Bonsoir,
Puisqu'une fois encore les blanchisseurs d'attentistes de l'armée d'armistice cherchent à réviser l'histoire de manière à y réintégrer leurs préférés en créant des amalgames de dates, de lieux et de théâtre d'opérations, injuriant par de continuelles insinuations la mémoire des survivants de la France Libre, je me suis dit qu'il était peut-être utile de réactiver le fil consacré à l'excellente étude de Jean-Louis Crémieux-Brilhac.

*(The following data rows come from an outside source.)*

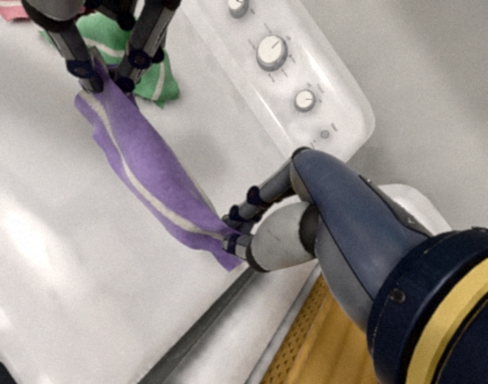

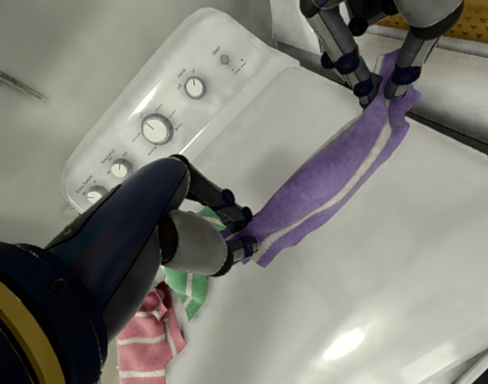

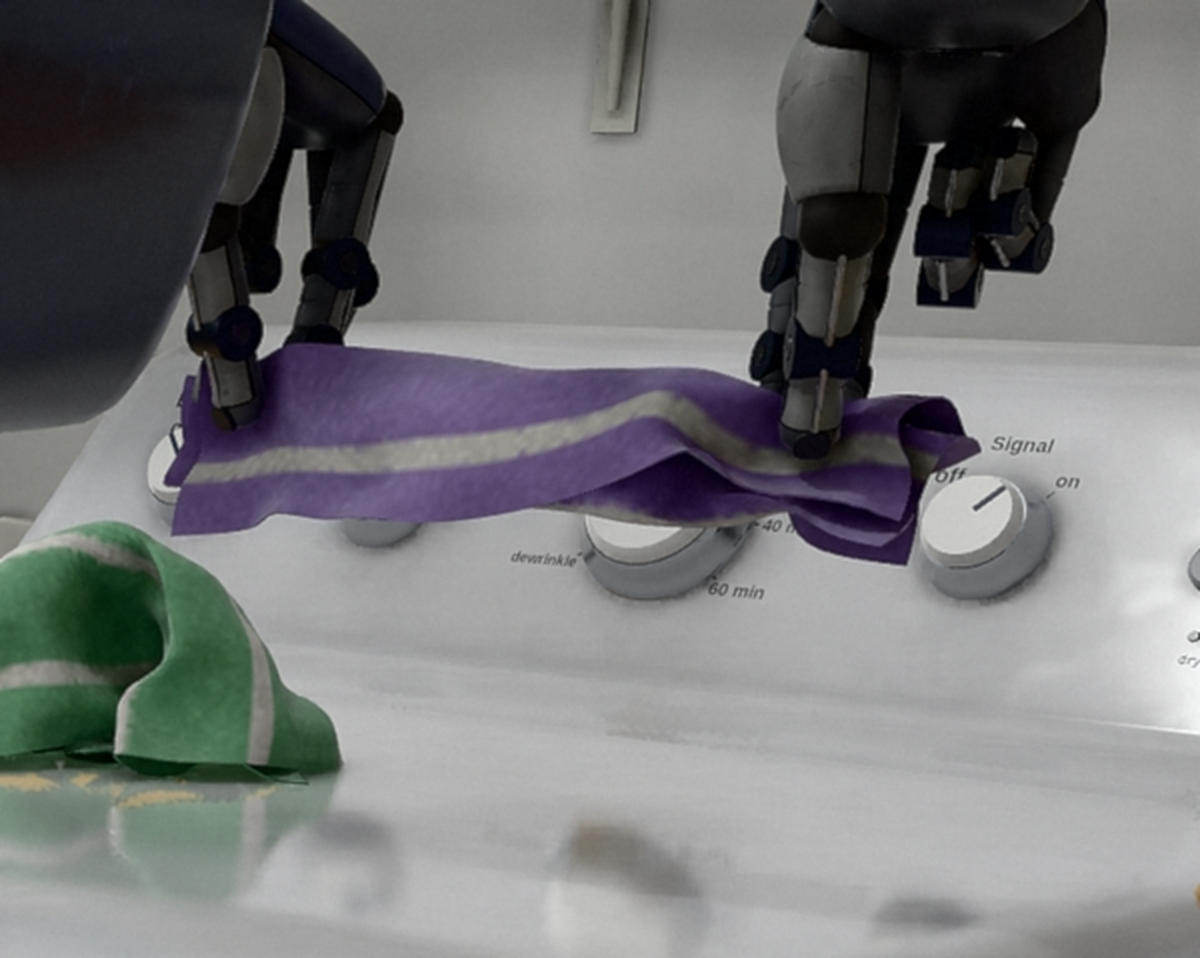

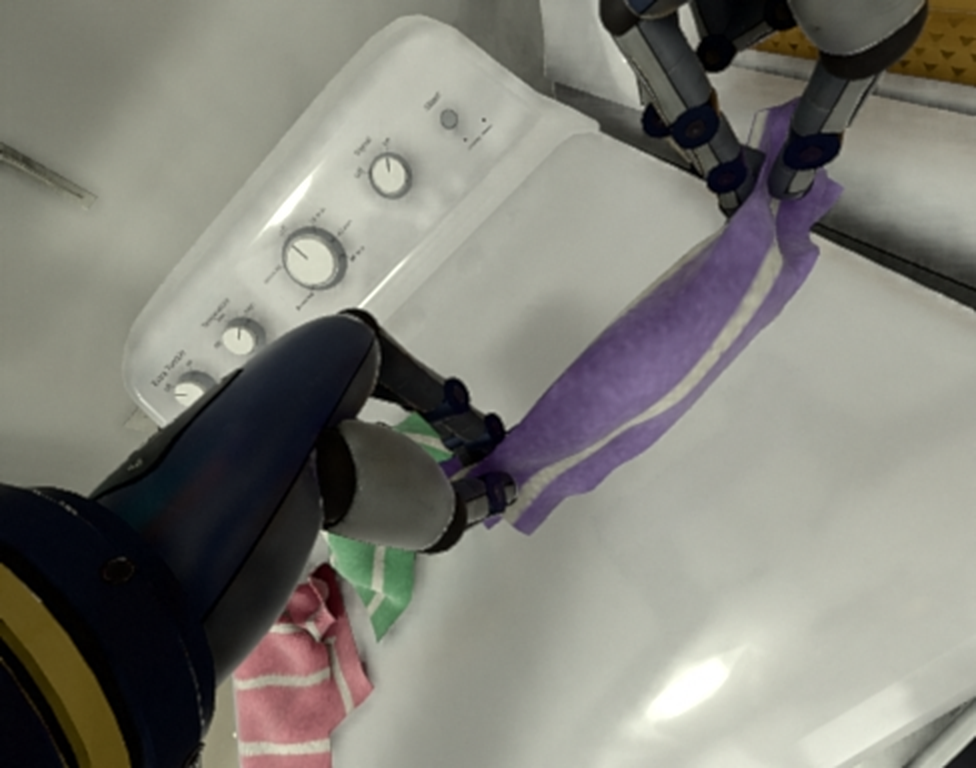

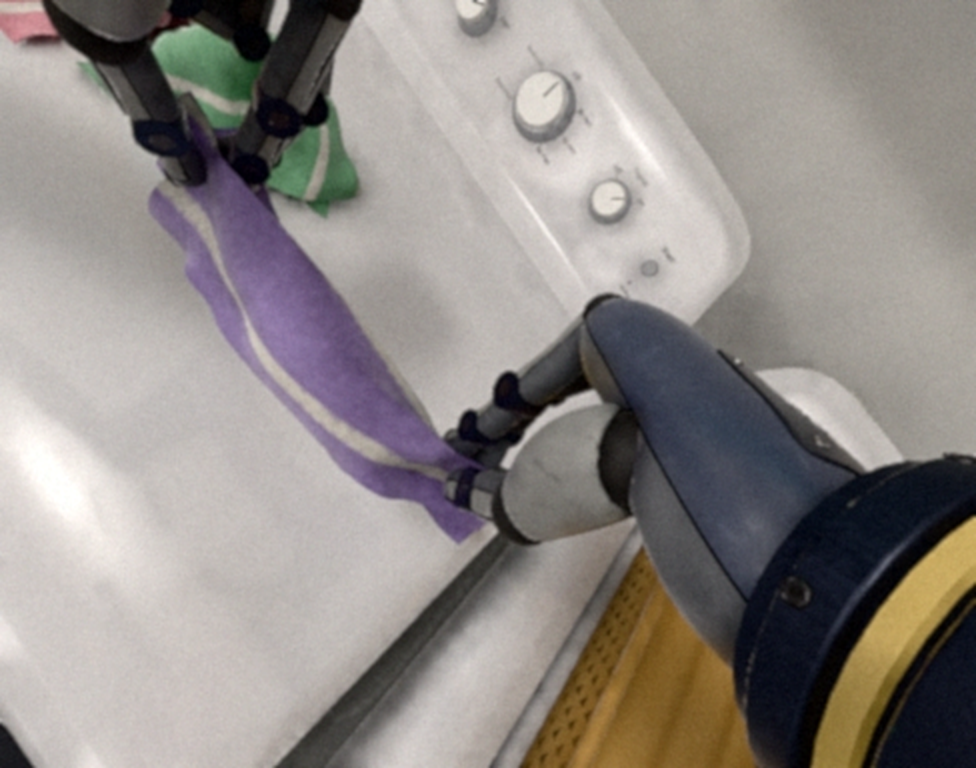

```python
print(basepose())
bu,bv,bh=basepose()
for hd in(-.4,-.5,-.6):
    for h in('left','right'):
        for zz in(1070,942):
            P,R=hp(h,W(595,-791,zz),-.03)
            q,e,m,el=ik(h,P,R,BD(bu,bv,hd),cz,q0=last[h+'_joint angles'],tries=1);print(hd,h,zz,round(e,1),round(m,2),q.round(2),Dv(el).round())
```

Pour répondre à ceux qui prétendent aussi que l'état d'acteur-témoin ne garantit pas assez la distance historienne suffisante - je n'emploie jamais le mot "objectivité" en Histoire - j'ai relevé cette réflexion de Crémieux-Brilhac dans son introduction :
"L'entreprise comportait des risques. Je ne les ignore pas. Pierre Nora les avait énoncés lors des rencontres internationales de 1990 sur "De Gaulle en son siècle". Quand les faits ont pour héros un grand homme qu'entoure une aura mystique, le partage entre mémoire et histoire est difficile à gérer. Il l'est plus que pour tout autre dans le cas de De Gaulle, qui a idéalisé au jour le jour, puis synthétisé dans ses "Mémoires" une histoire mythique de la France Libre que la postérité a avalisée. (...) Mais, n'en déplaise à Nora, l'historien témoin a un avantage sur le pur manieur d'archives : le fait d'avoir vécu cette histoire et d'en avoir connu les acteurs lui donne une sensibilité particulière à ce que dissimule l'événementiel, en même temps que le souvenir irremplaçable de la tonalité des choses.
Cela étant, je me suis imposé de "rétablir cette distance critique qui est la règle d'or de l'historien".
L'auteur termine son introduction par ces mots :
"L'histoire revisitée de la France Libre aide à coprendre les soubresauts ultérieurs de la décolonisation.
Loin d'être une simple parenthèse dans notre histoire, elle préfigure comme en filigrane en outre, à travers l'union nationale proviosirement reconstituée, les conflits politiques intenses des vingt ou vingt-cinq années suivantes : aussi bien la crise de régime que l'opposition et la compétition entre le gaullisme politique et un parti communiste dont nous découvrons qu'il n'a cessé, pendant toute la guerre, d'être piloté par Moscou.
Elle conduit enfin à s'interroger sur le pouvoir de l'utopie rationnelle en histoire. La France Libre était-elle vraiment "la France", comme l'affirmait hardiment de Gaulle ? Comment et quand les Français de l'"intérieur" se sont-ils reconnus en elle ? Les deux questions n'ont pas perdu de leur actualité.
Voilà la pensée d'une honnête homme qui est aussi l'un des chercheurs parmi les plus honnêtes de la France Libre. Il nous démontre que l'on peut avoir été l'un de ces hommes "qui ont vu des étoiles en plein midi" (Lacouture, "De Gaulle"), l'un de ceux qui crurent en quelque chose à l'été 1940, tout en étant capable de prendre la nécessaire distance historienne pour l'analyser lucidement un demi-siècle plus tard. Cela pour répondre à des cuistres qui récemment encore se croyaient spirituels en se moquant des passionnés d'Histoire qui croient encore en quelque chose.